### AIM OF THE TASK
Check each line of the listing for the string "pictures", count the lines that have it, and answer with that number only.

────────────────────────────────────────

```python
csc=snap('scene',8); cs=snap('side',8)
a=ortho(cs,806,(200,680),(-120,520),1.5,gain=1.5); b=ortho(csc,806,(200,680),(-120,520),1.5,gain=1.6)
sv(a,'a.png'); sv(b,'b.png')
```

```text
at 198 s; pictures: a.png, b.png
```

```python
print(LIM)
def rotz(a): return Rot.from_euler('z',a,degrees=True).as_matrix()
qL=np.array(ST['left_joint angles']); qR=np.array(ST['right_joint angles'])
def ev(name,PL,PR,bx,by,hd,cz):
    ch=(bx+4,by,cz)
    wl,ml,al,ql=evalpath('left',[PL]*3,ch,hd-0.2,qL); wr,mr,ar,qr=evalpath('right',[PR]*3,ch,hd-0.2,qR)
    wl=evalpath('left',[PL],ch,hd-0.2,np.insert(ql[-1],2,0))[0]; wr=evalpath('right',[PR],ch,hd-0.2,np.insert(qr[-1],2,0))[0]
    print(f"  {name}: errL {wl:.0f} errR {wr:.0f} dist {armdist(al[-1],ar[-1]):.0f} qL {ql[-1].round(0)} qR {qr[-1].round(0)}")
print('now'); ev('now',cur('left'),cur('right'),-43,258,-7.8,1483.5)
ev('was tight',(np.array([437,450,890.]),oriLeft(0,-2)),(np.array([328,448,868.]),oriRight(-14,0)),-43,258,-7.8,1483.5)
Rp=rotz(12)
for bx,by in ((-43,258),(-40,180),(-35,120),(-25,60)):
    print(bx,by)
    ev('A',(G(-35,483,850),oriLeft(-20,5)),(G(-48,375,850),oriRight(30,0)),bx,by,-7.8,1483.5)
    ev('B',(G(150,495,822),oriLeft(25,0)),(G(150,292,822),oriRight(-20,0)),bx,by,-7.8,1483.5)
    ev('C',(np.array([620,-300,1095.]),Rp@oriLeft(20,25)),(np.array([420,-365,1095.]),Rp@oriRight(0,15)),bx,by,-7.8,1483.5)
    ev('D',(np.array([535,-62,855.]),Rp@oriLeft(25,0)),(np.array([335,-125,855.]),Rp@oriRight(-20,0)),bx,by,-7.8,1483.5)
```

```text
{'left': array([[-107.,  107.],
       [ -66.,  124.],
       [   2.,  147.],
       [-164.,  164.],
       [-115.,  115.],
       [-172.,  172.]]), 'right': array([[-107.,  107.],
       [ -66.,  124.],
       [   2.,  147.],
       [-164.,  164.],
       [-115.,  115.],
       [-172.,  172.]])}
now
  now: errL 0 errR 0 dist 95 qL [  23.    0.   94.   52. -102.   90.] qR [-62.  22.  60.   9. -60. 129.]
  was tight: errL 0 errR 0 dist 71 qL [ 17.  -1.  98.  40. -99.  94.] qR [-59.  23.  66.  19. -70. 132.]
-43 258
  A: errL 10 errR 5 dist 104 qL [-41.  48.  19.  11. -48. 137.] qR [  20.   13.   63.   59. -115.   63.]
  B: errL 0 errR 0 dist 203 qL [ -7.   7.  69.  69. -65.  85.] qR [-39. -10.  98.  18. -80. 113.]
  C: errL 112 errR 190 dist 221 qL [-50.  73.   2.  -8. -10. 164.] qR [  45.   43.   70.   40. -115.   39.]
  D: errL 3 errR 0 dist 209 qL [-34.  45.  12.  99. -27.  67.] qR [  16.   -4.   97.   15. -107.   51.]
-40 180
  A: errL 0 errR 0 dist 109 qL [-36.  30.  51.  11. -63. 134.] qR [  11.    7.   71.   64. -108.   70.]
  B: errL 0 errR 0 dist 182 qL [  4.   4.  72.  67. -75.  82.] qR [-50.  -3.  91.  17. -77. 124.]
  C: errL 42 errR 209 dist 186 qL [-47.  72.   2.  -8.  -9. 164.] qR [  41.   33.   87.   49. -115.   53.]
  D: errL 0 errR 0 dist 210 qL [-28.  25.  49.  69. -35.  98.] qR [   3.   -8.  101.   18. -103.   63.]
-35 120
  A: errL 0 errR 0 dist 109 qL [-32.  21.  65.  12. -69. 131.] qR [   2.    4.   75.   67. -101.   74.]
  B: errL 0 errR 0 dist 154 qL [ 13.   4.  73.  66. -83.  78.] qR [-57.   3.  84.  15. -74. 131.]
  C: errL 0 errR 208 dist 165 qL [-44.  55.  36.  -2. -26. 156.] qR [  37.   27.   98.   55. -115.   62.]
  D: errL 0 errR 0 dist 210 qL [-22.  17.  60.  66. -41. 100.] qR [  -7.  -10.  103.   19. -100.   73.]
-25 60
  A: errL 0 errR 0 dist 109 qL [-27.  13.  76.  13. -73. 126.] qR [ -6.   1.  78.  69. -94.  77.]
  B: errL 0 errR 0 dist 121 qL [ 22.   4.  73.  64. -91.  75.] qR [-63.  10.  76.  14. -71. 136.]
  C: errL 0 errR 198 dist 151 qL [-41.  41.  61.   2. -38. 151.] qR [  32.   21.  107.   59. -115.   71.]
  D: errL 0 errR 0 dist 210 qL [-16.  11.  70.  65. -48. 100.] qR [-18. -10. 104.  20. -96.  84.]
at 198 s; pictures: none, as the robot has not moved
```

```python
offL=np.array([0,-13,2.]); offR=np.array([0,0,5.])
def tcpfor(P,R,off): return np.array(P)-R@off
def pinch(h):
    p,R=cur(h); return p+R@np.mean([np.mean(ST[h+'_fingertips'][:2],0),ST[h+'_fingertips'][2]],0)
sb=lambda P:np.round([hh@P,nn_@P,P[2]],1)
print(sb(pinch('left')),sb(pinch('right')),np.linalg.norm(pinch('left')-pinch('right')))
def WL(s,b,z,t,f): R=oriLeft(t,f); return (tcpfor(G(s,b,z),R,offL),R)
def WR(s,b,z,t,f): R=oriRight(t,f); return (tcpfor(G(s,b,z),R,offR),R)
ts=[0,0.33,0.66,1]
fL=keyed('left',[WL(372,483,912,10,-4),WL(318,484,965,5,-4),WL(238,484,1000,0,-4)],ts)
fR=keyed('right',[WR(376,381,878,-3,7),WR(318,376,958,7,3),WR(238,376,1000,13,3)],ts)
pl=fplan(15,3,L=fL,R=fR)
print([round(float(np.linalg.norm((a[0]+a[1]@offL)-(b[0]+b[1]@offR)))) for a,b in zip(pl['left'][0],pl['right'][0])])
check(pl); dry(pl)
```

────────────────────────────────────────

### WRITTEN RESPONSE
2